Belirtilen eksiklikler tarafların davanın esasıyla ilgili olarak gösterdikleri delillerin hiçbiri toplanmadan veya gösterilen deliller değerlendirilmeden karar verilmiş olması anlamında olduğundan davalı vekilinin istinaf başvurusunun kabulü ile ilk derece mahkemesi kararının HMK 353/1-a6 maddesi uyarınca ortadan kaldırılarak, dava dosyasının mahkemesine geri gönderilmesi gerektiği kanaatine varılarak aşağıdaki hüküm kurulmuştur.

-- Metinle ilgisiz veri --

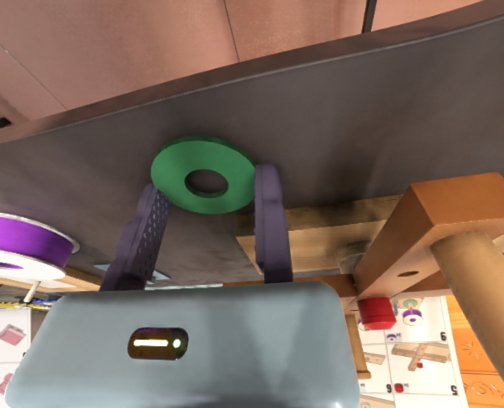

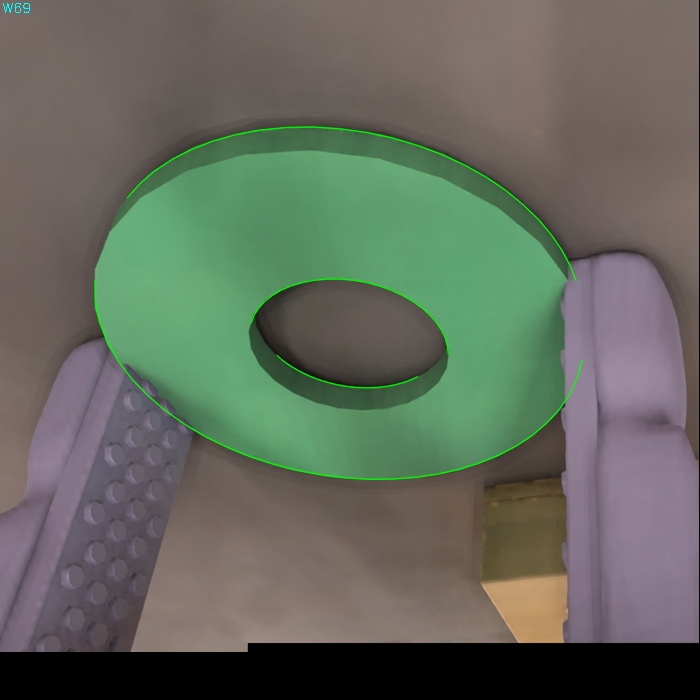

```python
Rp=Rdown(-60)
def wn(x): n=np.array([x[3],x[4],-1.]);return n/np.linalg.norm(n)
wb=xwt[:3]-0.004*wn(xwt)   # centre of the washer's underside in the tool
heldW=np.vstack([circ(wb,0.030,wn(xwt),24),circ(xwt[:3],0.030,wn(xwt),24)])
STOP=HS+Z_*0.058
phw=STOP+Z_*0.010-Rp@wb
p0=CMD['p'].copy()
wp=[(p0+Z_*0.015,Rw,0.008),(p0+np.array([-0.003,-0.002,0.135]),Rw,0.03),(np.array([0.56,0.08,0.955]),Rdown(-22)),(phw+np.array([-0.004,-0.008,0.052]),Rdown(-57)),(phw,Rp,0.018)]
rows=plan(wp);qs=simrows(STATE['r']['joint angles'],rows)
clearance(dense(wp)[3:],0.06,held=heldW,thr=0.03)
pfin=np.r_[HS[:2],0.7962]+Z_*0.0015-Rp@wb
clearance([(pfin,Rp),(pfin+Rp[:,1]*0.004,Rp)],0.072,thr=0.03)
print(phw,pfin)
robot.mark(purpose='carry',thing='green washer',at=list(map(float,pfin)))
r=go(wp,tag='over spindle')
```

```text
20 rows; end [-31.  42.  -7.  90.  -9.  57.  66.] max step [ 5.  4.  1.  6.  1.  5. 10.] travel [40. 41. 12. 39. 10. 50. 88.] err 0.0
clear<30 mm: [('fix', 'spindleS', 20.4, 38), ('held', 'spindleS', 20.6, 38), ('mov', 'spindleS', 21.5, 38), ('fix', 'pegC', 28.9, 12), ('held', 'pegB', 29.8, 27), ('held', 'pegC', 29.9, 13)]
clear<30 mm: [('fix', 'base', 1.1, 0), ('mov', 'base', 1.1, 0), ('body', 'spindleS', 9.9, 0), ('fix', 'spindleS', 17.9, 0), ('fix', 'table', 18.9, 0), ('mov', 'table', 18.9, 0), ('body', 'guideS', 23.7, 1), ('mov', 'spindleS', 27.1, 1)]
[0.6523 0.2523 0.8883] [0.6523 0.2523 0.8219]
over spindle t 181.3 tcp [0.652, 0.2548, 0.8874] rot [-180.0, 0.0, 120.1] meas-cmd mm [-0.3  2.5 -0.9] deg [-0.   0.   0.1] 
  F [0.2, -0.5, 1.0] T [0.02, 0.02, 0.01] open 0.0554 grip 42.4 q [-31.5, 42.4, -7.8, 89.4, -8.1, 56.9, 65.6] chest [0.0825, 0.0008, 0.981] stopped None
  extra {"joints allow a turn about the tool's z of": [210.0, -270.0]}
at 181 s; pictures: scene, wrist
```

HÜKÜM : Yukarıda açıklanan nedenlerle;
Davalı vekilinin istinaf başvurusunun KABULÜ ile;
1-İstanbul Anadolu 3. Asliye Ticaret Mahkemesi’ nin 12/12/2017 tarih ve 2015/85 Esas – 2017/963 Karar sayılı kararının ORTADAN KALDIRILMASINA ve HMK 353/1-a6 maddesi uyarınca dosyanın mahkemesine İADESİNE,
2-Karar tarihi itibariyle Harçlar Kanunu gereğince istinaf yönünden davalı tarafça yatırılan 98,10 TL başvuru harcının hazineye gelir kaydına, 890,00 TL karar harcının talep halinde davalı tarafa iadesine,
3-İstinaf başvuru harcı 98,10 TL ve istinaf posta gideri 31,5 TL toplamı 129,6 TL’ nin davacıdan alınarak davalıya verilmesine,
4-Artan gider avansı olması halinde yatıran tarafa iadesine,
5-Kararın ilk derece mahkemesi tarafından taraflara tebliğe gönderilmesine,
Dosya üzerinde yapılan inceleme sonucunda 17/10/2018 tarihinde HMK 353/1-a6 maddesi gereğince kesin olarak oy birliği ile karar verildi.